Monday, August 24, 2009

Madison and the Founders Would Likely have Vetoed Obamacare

Not only would Madison and most of the founders and writers of our constitution have vetoed the Obamacare health bill, they would have done so with passion, viewing it as a dangerous power grab by the Federal government. I think this brief article proves it.

Madison would veto health care forthwith
Date: 8/21/2009 8:33:18 AM
by Bryan Fischer

My good friend Adam Graham points out that James Madison, one of the framers of the Constitution and the father of the Bill of Rights, once vetoed a bill that would have provided federal funding for canals and roads on the grounds that building canals and roads is not one of the “enumerated powers” given to the federal government in the Constitution. Said Madison in his veto message,

The legislative powers vested in Congress are specified and enumerated in the eighth section of the first article of the Constitution, and it does not appear that the power proposed to be exercised by the bill is among the enumerated powers, or that it falls by any just interpretation with the power to make laws necessary and proper for carrying into execution those or other powers vested by the Constitution in the Government of the United States…
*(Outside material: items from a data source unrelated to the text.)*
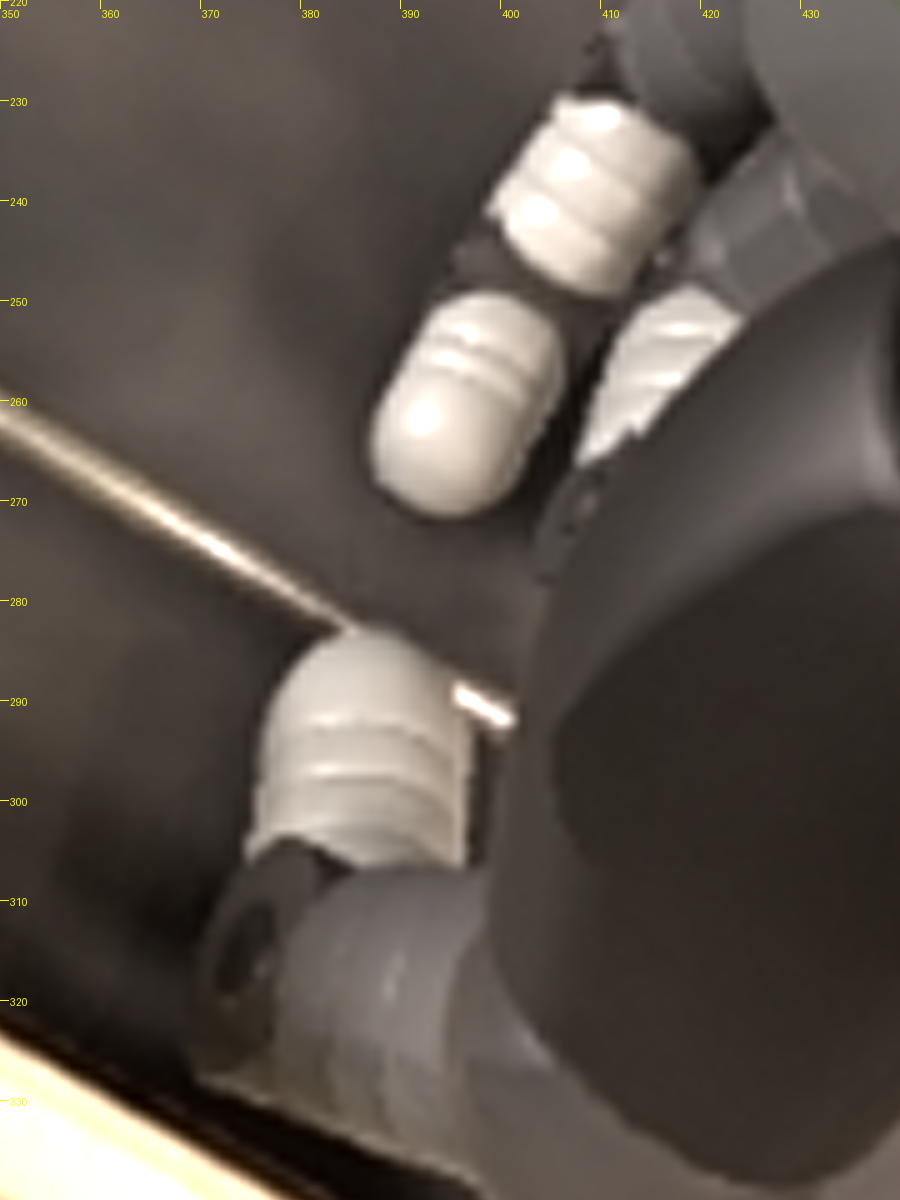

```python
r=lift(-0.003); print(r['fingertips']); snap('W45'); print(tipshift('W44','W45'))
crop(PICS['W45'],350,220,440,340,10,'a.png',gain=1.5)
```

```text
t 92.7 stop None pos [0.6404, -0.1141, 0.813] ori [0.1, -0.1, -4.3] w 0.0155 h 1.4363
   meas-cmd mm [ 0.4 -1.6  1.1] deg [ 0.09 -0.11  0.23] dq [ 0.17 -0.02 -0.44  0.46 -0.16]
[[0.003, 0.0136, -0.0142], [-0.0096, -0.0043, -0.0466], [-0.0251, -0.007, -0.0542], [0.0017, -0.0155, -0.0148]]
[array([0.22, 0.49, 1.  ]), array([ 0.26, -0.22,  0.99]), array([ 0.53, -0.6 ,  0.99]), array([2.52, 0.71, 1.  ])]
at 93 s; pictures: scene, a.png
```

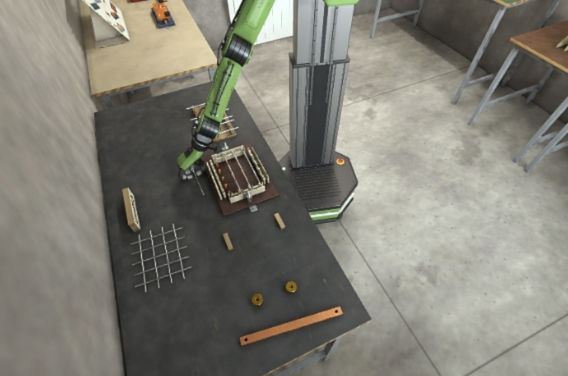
To refer the power in question to the clause “to provide for common defense and general welfare” would be contrary to the established and consistent rules of interpretation, as rendering the special and careful enumeration of powers which follow the clause nugatory and improper. Such a view of the Constitution would have the effect of giving to Congress a general power of legislation instead of the defined and limited one hitherto understood to belong to them...

In the Federalist Papers, he was even more explicit:

The powers delegated by the proposed Constitution to the federal government are few and defined. Those which are to remain in the State governments are numerous
and indefinite. The former will be exercised principally on external objects, as war, peace, negotiation, and foreign commerce; with which last the power of taxation will, for the most part, be connected. The powers reserved to the several States will extend to all the objects which, in the ordinary course of affairs, concern the lives, liberties, and properties of the people, and the internal order, improvement, and prosperity of the State.
It’s not hard to imagine what Madison would think of legislation which would direct the federal government to take over the entire health care industry. The esteemed Founder surely would have repeated himself if such a bill came to his desk:
“It does not appear that the power proposed to be exercised by the bill is among the enumerated powers."
He would veto this monstrosity so fast it would make his nose bleed.

I think Bryan Fisher is right.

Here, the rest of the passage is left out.